Investors across the world should diversify further into Chinese assets, as it opens its capital markets and challenges the United States in areas ranging from trade to technology, American billionaire investor Ray Dalio said on Monday.
“The world is overweight in … US and European assets relative to Chinese assets,” he said during a Hong Kong FinTech Week webinar. Dalio is the founder of Westport, Connecticut-based hedge fund Bridgewater Associates, the world’s biggest such firm. Bridgewater has US$138 billion worth of assets under management currently.
“The interest rate differentials are favourable, the growth rate differentials are favourable.
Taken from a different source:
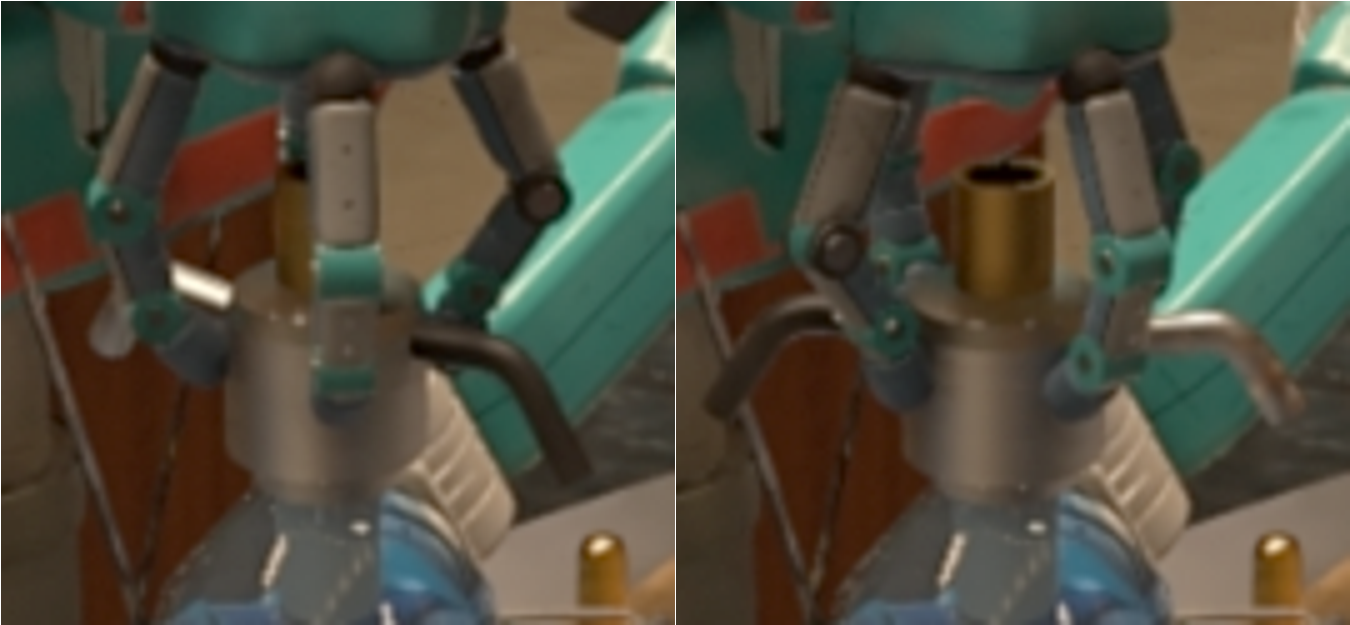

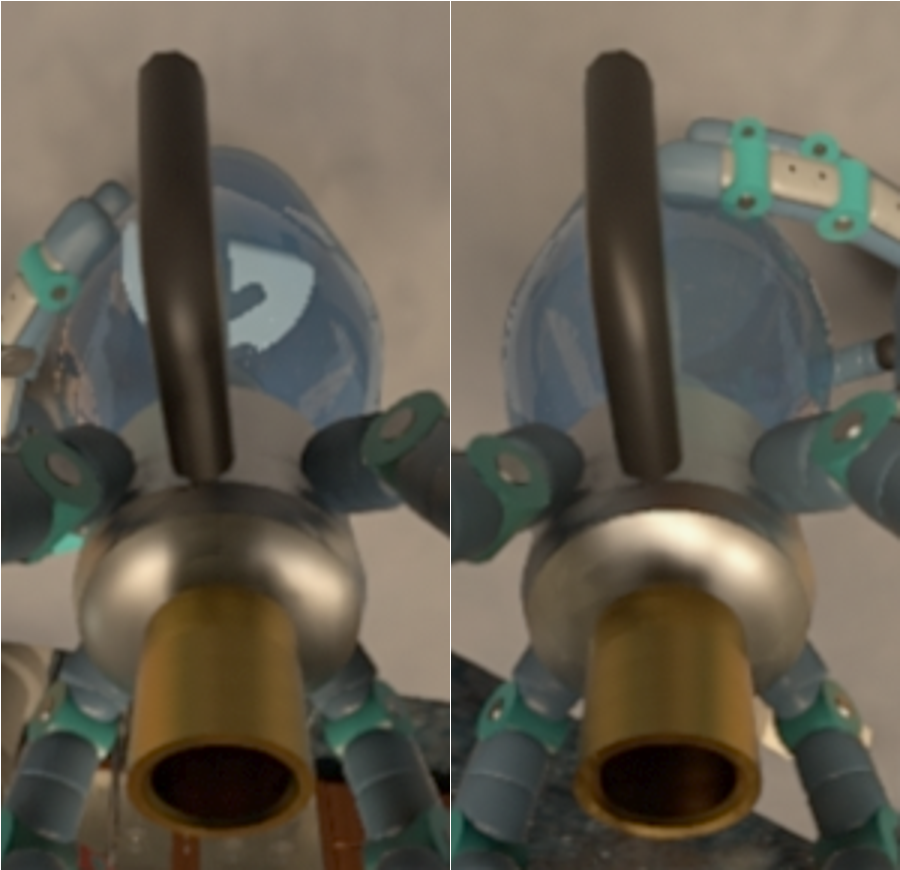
A big element is going to be order, internal order, and so far that’s pretty favourable,” he said of China, adding that the country’s handling of the Covid-19 pandemic exemplified its stronger ability to maintain an orderly society when compared with western democracies.
Dalio has a large following in China’s business circles, and “a significant portion” of his investment portfolio is in the country. He said he favoured Chinese bonds to US ones because China’s currency was set to benefit from huge capital inflows as Beijing opened its financial markets to the world.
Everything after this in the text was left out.